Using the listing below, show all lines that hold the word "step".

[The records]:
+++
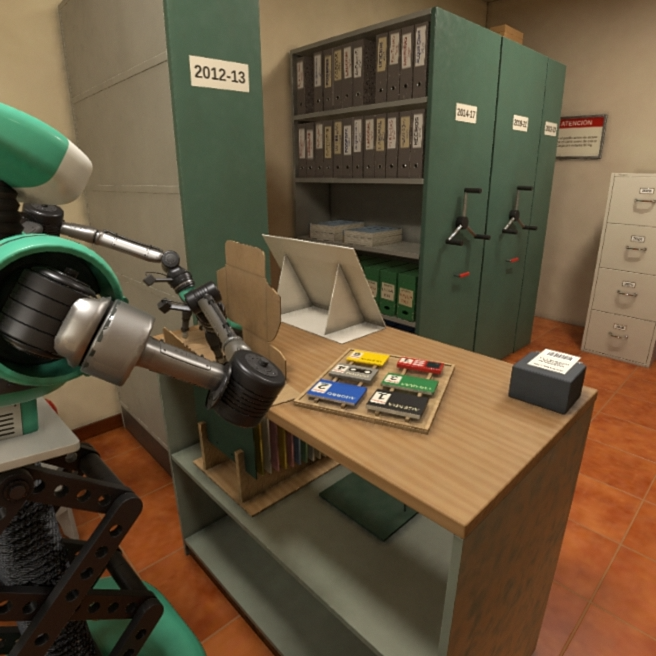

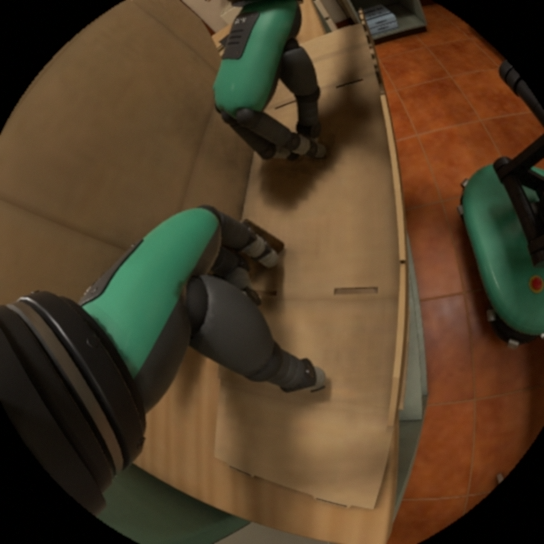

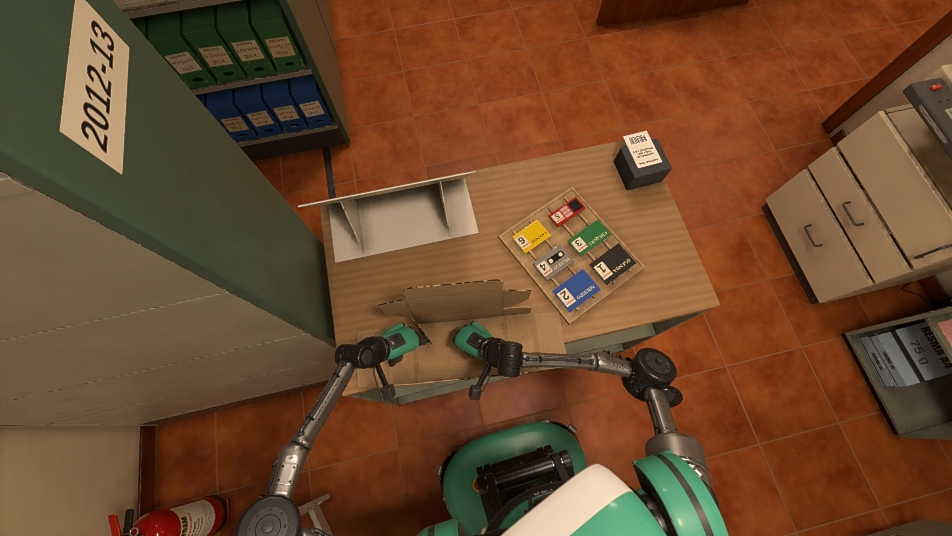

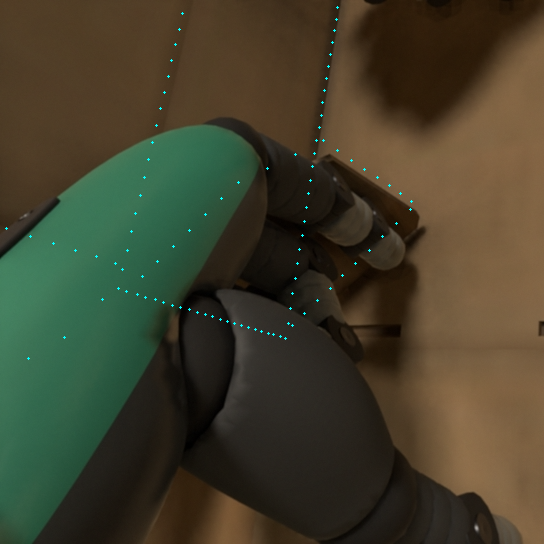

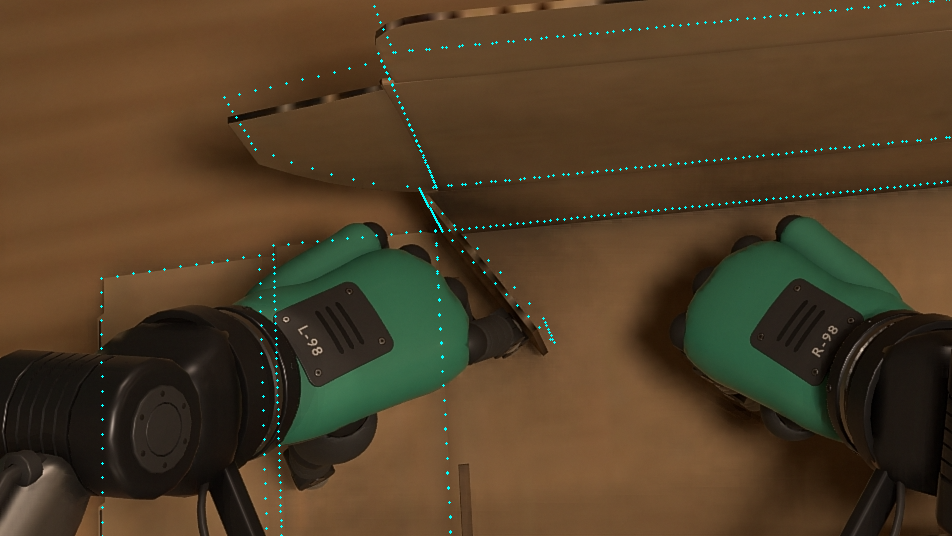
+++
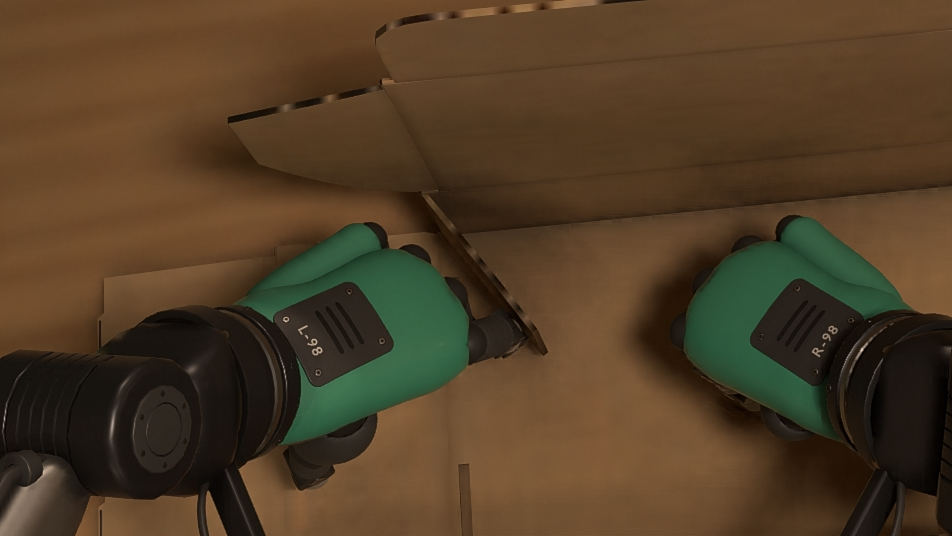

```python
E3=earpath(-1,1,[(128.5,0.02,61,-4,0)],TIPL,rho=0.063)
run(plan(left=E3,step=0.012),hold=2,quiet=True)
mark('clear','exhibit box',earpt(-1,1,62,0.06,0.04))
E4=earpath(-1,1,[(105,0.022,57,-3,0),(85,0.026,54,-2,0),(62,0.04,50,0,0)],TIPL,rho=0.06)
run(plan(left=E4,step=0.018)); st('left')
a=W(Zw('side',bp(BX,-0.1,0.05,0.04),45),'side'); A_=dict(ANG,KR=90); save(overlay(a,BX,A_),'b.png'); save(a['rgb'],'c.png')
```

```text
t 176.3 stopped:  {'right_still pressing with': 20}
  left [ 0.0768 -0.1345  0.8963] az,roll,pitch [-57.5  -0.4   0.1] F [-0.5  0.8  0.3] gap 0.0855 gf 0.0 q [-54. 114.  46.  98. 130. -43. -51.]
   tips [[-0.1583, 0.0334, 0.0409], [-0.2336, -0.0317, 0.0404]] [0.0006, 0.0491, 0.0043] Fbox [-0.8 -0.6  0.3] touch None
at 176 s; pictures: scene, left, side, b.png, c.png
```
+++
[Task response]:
run(plan(left=E3,step=0.012),hold=2,quiet=True)
run(plan(left=E4,step=0.018)); st('left')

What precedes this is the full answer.